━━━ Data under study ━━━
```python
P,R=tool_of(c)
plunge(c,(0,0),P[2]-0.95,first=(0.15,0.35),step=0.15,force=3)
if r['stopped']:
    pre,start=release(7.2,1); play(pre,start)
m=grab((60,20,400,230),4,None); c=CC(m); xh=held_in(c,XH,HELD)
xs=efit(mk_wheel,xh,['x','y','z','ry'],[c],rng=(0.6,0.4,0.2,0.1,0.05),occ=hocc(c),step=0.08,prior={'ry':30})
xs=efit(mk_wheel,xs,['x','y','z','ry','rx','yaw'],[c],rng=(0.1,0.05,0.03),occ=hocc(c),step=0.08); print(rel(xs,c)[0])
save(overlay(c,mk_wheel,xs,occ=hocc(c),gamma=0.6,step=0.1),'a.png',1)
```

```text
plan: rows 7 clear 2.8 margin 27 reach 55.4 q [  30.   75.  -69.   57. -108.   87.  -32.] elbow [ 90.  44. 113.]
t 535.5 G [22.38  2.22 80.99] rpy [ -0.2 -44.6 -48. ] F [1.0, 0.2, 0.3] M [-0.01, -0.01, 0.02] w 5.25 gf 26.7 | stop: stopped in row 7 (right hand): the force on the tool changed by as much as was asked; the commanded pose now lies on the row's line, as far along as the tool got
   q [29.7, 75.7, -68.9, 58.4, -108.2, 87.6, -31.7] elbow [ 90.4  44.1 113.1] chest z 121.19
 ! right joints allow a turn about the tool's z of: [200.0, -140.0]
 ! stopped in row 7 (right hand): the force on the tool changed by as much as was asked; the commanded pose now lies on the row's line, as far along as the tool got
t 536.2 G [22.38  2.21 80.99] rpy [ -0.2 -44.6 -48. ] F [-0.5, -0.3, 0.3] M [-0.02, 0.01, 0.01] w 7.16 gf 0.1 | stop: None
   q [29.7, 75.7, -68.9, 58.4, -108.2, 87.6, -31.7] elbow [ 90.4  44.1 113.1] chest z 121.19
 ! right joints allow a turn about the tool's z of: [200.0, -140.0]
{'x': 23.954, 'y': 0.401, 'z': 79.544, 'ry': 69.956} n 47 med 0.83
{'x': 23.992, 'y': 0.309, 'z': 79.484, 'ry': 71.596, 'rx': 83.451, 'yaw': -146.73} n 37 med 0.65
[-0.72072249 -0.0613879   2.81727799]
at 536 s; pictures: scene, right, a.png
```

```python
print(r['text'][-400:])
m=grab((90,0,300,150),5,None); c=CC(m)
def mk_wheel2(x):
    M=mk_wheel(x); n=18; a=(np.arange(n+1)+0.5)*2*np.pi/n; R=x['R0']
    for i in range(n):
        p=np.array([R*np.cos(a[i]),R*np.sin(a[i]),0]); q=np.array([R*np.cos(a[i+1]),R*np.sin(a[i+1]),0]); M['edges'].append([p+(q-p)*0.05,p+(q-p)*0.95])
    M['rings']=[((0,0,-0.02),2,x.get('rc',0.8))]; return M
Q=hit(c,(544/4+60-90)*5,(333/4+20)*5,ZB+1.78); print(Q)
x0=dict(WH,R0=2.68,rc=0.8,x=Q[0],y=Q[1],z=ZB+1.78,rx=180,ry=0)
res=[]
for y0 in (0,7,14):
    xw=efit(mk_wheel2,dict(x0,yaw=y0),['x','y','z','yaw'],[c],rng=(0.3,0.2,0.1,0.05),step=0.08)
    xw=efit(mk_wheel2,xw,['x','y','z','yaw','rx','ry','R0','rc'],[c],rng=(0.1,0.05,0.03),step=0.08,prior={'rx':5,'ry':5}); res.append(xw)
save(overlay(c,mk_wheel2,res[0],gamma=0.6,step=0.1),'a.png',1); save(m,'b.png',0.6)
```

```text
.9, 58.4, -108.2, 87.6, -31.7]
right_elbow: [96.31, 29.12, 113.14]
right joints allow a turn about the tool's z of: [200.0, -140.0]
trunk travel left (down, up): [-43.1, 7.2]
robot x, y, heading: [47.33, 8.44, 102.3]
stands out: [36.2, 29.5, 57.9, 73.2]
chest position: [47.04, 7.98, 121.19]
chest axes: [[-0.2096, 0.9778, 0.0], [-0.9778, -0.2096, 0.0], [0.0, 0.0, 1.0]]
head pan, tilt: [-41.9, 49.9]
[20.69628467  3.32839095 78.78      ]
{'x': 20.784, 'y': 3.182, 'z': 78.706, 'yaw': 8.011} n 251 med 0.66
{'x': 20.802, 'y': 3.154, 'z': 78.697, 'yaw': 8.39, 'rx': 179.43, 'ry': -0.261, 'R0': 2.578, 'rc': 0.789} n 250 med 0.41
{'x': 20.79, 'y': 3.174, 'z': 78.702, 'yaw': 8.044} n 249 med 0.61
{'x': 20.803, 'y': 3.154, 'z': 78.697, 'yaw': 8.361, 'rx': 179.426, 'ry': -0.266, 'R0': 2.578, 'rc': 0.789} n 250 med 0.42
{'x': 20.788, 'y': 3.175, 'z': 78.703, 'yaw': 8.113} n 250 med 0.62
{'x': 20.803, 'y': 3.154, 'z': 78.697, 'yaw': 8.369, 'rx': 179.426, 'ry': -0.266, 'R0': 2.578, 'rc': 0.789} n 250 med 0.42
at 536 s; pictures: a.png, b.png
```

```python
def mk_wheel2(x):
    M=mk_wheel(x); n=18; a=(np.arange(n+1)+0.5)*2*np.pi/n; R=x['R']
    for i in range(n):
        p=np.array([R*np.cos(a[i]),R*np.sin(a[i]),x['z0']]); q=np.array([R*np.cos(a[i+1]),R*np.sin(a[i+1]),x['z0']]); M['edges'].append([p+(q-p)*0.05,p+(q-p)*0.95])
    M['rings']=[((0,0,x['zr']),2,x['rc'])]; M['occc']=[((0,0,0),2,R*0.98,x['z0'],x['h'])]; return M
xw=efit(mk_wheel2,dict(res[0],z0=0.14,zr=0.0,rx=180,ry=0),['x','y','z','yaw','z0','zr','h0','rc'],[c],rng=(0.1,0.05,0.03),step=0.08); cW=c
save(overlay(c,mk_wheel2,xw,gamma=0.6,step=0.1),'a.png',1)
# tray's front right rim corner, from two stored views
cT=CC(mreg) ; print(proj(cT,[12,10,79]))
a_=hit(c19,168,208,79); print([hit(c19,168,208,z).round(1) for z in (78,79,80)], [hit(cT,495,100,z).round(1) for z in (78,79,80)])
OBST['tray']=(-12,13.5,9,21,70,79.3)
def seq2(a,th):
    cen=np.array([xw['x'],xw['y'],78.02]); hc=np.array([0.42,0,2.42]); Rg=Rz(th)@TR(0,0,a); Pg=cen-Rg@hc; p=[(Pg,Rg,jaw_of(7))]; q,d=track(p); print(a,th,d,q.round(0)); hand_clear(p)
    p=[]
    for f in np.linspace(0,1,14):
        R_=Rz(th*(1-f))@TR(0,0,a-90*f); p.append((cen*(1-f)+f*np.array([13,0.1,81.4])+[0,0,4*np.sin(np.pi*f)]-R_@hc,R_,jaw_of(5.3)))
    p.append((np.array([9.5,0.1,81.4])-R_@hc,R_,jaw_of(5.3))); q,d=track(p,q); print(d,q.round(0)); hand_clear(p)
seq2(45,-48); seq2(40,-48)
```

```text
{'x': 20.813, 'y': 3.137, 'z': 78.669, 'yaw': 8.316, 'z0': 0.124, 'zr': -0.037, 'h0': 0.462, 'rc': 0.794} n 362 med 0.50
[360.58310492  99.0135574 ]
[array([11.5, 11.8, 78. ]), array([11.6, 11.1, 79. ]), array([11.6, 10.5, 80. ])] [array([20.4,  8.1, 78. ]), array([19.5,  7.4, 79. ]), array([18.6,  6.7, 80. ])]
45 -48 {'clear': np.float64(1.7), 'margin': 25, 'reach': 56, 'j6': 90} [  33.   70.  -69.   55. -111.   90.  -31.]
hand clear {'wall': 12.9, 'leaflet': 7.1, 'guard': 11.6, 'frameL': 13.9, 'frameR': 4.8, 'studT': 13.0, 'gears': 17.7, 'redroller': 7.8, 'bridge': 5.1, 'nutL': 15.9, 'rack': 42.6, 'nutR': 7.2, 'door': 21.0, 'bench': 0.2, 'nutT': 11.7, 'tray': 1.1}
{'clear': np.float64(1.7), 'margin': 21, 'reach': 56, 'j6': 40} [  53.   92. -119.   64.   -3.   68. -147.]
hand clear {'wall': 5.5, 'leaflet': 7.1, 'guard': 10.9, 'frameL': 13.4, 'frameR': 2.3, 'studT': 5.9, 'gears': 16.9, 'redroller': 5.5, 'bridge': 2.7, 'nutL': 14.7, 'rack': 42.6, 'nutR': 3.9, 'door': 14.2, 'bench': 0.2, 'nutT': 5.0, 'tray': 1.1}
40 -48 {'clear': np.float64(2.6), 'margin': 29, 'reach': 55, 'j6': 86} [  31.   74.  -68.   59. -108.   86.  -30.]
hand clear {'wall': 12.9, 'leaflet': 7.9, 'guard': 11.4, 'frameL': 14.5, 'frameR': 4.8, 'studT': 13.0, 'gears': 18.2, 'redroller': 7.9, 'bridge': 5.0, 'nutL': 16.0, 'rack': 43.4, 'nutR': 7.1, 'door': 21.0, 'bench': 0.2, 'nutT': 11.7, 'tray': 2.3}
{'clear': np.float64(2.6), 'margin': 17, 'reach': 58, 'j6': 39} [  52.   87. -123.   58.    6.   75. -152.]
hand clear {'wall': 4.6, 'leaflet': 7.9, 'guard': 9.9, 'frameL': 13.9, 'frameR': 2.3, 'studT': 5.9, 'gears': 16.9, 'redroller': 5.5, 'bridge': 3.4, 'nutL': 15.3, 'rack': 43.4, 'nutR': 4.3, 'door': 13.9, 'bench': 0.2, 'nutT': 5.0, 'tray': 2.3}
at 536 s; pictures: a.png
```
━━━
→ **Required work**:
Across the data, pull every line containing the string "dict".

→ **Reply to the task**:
x0=dict(WH,R0=2.68,rc=0.8,x=Q[0],y=Q[1],z=ZB+1.78,rx=180,ry=0)
    xw=efit(mk_wheel2,dict(x0,yaw=y0),['x','y','z','yaw'],[c],rng=(0.3,0.2,0.1,0.05),step=0.08)
xw=efit(mk_wheel2,dict(res[0],z0=0.14,zr=0.0,rx=180,ry=0),['x','y','z','yaw','z0','zr','h0','rc'],[c],rng=(0.1,0.05,0.03),step=0.08); cW=c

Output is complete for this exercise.